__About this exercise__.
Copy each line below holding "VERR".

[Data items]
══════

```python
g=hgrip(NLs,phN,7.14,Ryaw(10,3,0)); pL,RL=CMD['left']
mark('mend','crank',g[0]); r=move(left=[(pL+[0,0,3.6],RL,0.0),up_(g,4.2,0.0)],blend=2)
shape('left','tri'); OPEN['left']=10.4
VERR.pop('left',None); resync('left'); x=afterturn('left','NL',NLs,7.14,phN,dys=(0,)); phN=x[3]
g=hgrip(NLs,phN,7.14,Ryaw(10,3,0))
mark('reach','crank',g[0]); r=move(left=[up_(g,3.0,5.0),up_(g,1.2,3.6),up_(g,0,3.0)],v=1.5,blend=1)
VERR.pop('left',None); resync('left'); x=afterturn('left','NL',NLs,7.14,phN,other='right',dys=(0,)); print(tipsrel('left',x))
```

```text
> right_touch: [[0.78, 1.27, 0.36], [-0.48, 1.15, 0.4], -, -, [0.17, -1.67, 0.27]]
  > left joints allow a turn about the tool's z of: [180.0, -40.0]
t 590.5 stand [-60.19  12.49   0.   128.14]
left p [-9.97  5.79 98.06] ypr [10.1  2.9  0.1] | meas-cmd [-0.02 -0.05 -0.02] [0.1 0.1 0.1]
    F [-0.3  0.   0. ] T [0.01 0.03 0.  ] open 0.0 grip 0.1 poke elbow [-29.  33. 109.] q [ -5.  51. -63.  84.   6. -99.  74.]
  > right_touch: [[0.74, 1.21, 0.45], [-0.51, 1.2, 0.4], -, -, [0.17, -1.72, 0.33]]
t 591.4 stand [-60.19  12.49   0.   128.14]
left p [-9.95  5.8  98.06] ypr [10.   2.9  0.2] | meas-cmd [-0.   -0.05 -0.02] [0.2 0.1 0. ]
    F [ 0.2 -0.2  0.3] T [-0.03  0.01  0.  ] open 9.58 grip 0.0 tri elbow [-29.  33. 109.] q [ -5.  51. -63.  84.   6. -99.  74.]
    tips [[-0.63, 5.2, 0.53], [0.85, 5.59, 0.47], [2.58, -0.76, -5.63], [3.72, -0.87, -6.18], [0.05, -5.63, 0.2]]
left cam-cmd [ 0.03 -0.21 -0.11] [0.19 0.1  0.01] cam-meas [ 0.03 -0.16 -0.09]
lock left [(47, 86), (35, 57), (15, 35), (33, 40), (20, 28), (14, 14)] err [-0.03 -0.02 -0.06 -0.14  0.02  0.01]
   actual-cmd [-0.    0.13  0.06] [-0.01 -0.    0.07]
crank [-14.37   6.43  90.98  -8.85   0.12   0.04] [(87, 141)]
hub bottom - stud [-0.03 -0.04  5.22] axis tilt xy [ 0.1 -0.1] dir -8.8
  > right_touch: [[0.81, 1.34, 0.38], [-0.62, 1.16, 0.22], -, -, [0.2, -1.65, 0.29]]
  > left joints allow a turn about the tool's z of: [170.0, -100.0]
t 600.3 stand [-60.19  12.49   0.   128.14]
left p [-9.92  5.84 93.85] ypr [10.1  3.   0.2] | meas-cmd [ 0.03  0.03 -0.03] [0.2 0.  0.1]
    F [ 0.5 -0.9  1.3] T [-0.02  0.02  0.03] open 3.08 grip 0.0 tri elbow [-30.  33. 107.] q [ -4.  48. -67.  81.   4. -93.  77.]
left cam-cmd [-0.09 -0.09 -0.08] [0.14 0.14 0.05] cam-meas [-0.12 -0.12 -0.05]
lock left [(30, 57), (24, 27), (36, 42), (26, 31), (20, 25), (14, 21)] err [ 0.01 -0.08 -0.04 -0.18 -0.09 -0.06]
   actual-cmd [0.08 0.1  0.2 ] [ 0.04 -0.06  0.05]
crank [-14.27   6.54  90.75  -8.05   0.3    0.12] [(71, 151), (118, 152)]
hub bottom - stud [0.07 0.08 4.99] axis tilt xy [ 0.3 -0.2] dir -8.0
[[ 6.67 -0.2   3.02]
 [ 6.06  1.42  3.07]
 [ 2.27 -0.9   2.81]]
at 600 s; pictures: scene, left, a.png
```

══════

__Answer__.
VERR.pop('left',None); resync('left'); x=afterturn('left','NL',NLs,7.14,phN,dys=(0,)); phN=x[3]
VERR.pop('left',None); resync('left'); x=afterturn('left','NL',NLs,7.14,phN,other='right',dys=(0,)); print(tipsrel('left',x))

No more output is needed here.